Politicians' views of society are often more narrowly defined than are economists, or philosophers, whose livelihood is not as directly constrained by the will of the median voter. In determining standing (who counts in the social welfare function), William Trumbull sets forth his cost-benefit calculations based upon the ideas of potential Pareto improvement. He indicates that true cost-benefit analysis incorporates every individual who is affected by a policy decision. "But to use national borders as an excuse not to count certain effects denies the world the opportunity to take advantage of potential Pareto gains, or to avoid potential Pareto losses." (19)

Changing the definition of society and holding utility functions constant alters the set of policies that maximizes social welfare.


This section examines how choosing a utilitarian welfare function, a Rawlsian welfare function, or a macroeconomic function is less important to immigration policy than is the definition of society. Depending on the definition of society, the utilitarian framework can be used to argue for restrictions on immigration or open immigration. If society were defined as a country, strict utilitarianism would favor open immigration if the total (not marginal) utility of the immigrant exceeded the aggregate (marginal) utility lost by members of the existing country. Of course, open immigration is also favored if the other inhabitant's utility increases from being reunited with kin or being able to hire from a larger labor force. On the other hand, social utility would decrease if the immigrant's presence hurts or annoys others to an extent exceeding the immigrant's own utility.

If the world is the basis for society, then one must only include the utility gained by the immigrant (instead of his or her total utility), along with the marginal changes in utility from both the immigrating and emigrating countries' inhabitants. Assuming rational immigration, an immigrant's utility must increase with immigration. For the country receiving immigrants, some inhabitants' utility could increase or decrease depending on their relationship with the new immigrants.

Additionally, there is a net gain in utility to all other humans from the knowledge that they are now free to choose where to live. Given that no country makes up the majority of the world's population, freedom of movement would increase the utility of a large percentage of the world's population. As an empirical question, the free movement of people benefits the world's economy, as pointed out by The Economist. (20) Thus, utilitarianism can only be used to justify immigration restrictions if society is defined at a level less than the world.

The use of a Rawlsian welfare function would only favor immigration if the immigrant was as well off or better than the least well off existing member of society, and said immigration did not make the latter worse off. If society is defined as a neighborhood, the Rawlsian approach could be used to justify fiscal zoning to keep poor people out of neighborhoods. If society were defined as a country, allowing low-skilled workers to migrate to richer countries would lower the social welfare of those countries.
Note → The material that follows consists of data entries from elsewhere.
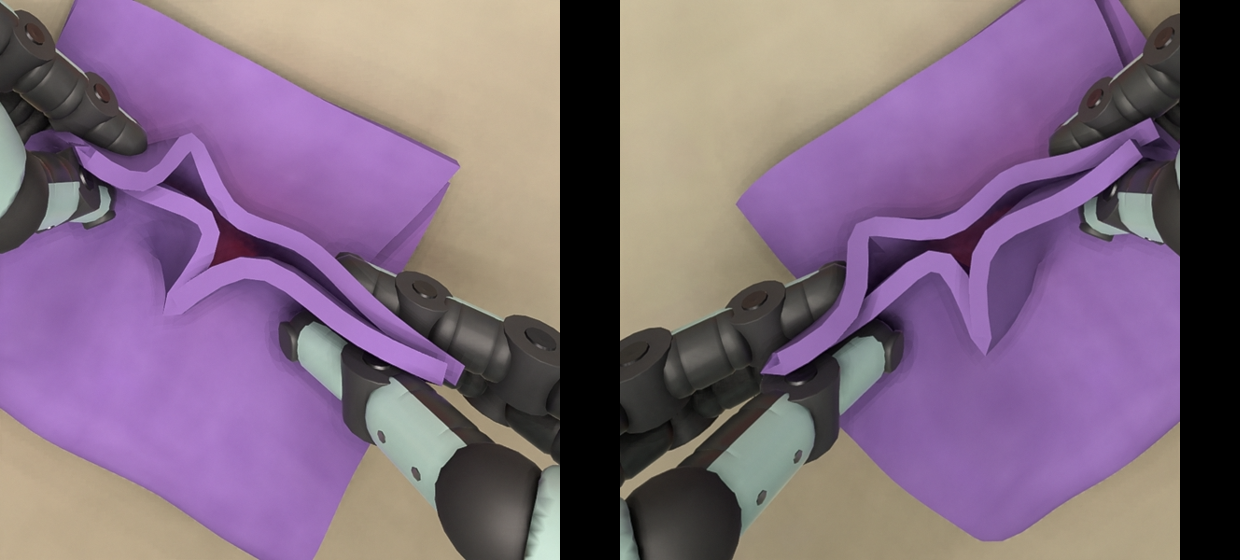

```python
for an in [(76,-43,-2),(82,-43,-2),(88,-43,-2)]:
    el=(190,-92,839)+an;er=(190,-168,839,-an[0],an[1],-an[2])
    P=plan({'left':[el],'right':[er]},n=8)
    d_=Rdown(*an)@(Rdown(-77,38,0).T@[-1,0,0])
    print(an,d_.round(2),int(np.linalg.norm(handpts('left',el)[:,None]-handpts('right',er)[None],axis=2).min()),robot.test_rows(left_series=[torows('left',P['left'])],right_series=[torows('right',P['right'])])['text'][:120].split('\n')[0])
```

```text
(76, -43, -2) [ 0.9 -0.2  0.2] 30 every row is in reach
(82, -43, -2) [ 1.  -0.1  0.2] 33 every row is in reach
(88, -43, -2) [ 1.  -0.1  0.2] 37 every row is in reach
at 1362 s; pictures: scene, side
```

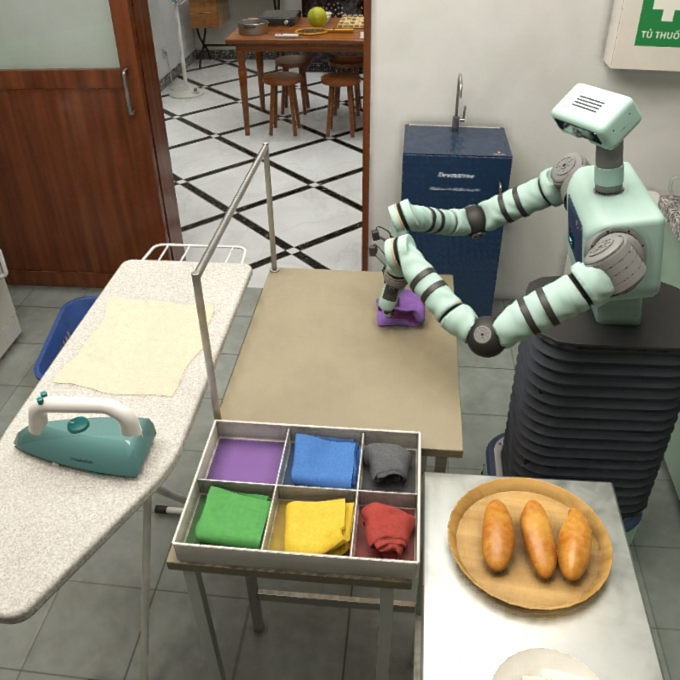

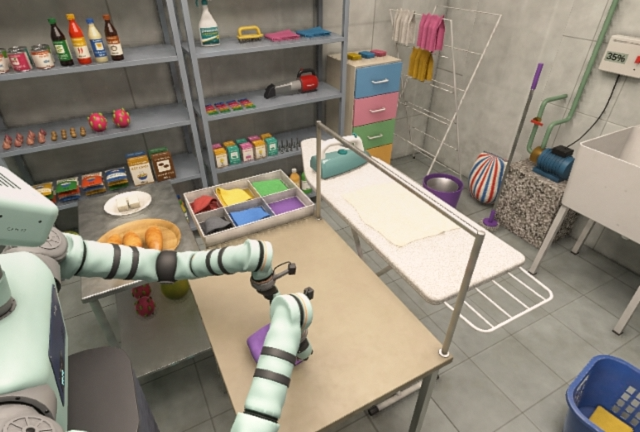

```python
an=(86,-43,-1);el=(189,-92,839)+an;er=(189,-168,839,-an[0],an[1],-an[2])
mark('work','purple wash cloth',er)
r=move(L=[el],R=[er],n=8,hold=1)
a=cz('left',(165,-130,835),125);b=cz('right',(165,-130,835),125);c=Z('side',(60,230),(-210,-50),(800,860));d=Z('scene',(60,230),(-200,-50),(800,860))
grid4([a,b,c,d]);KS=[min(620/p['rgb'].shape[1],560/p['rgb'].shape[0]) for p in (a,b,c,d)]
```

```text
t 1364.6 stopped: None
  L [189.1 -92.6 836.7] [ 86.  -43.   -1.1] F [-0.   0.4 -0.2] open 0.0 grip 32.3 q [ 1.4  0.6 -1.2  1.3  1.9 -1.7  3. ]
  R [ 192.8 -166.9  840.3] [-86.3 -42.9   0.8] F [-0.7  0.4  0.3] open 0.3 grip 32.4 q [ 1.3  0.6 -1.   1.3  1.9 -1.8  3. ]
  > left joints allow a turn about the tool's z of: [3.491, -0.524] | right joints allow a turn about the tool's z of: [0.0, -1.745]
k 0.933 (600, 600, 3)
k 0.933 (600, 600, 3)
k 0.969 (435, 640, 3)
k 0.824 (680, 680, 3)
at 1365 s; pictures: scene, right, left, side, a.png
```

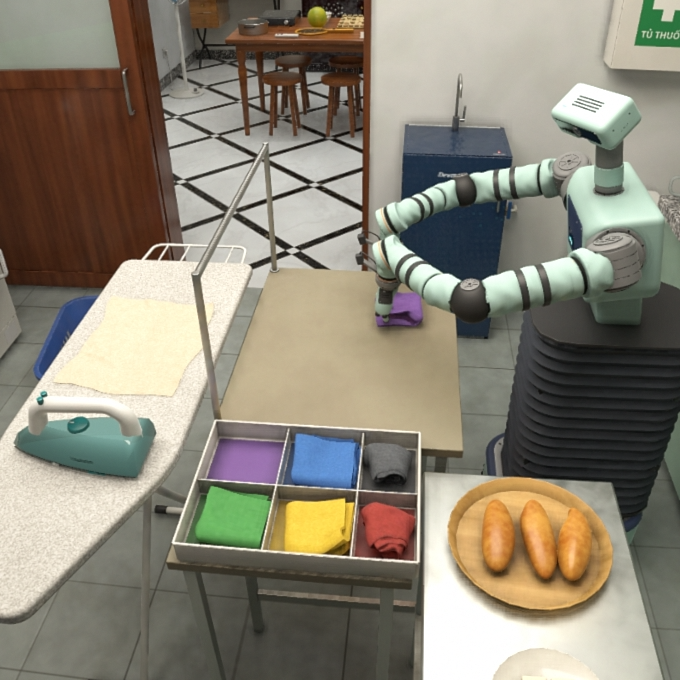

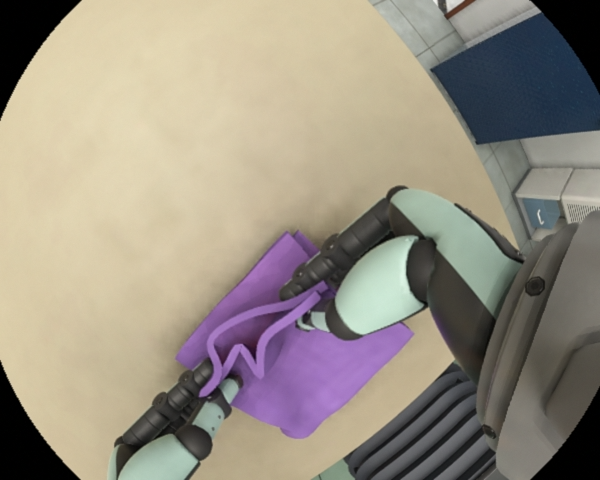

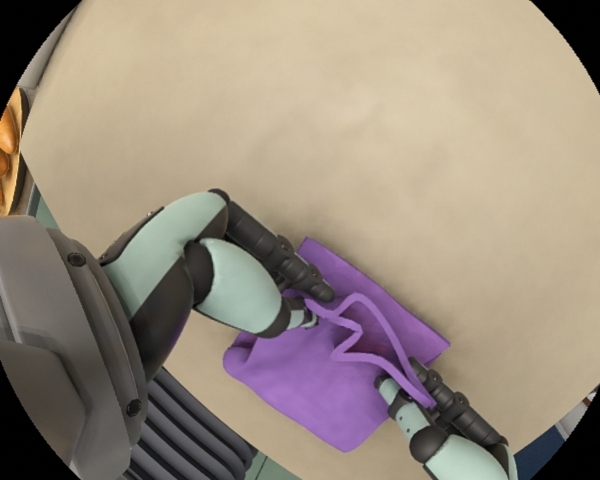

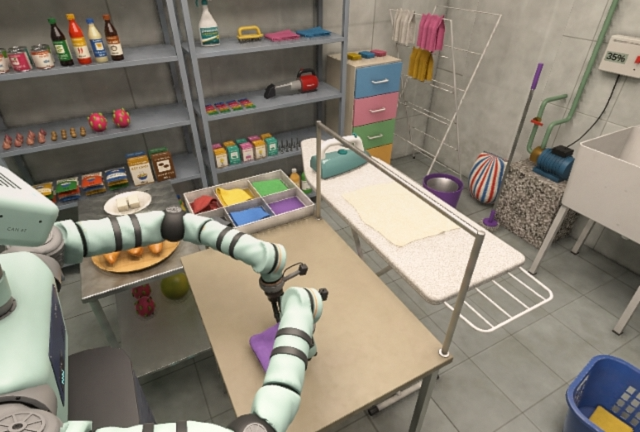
Their added competition for low-skilled jobs, at least in the short run, could lower the equilibrium wage for low-skilled work, and, therefore, could make the poorest citizen even poorer.
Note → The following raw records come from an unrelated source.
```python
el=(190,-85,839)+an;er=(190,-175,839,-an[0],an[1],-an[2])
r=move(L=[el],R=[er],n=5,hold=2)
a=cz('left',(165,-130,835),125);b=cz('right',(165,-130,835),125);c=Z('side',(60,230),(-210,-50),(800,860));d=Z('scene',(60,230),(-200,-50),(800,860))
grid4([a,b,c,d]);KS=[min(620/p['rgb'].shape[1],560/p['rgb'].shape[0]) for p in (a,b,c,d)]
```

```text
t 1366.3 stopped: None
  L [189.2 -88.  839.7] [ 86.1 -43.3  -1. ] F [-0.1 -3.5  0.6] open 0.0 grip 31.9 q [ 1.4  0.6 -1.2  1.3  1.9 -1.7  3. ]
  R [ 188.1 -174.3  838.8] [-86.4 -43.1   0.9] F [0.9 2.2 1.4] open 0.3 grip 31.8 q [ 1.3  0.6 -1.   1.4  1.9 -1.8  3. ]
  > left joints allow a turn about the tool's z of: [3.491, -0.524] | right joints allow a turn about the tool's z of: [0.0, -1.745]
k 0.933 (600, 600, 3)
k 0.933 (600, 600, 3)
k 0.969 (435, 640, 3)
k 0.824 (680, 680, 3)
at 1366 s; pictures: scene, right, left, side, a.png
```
The interpretation is the opposite if the world is used as the definition of society. Allowing the world's poorest individuals to move to where job opportunities exist would most certainly increase their utility and, therefore, the welfare of a Rawlsian society.

The use of Amartya Sen's social welfare function is equally sensitive to the definition of society. Sen's function treats income inequality as a major factor in determining social utility. Therefore, equality within the society is strongly favored. Immigration into the society from like income foreigners would not be a problem for Sen's utility function, but immigration by poorer individuals would be a problem. If neighborhood were used to define society, then Sen's analysis would favor neighborhoods segregated by income. Gated communities and large public housing projects would be the norm.

If country were used, then Sen's analysis would not support the immigration of low skilled workers to developed countries because this would increase income inequality and initially lower per capita income in the rich society. Once again, the result is the opposite if the world is used as the definition of society. Allowing the world's poorest individuals to move to wealthier areas where job opportunities exist would most certainly decrease income inequality and increase economic growth and, therefore, increase per capita income for the world.

In each of the above circumstances, one can define social welfare functions to favor the restriction or allowance of immigration. From an economic policy perspective, the more important choice is not which utility function to use, but rather which definition of society is chosen. By taking a world definition of society, the Catholic Church has supported the free movement of people in their desire to escape poverty and want. (21) Likewise, the definition of society is critical to the debate over protectionism versus free trade.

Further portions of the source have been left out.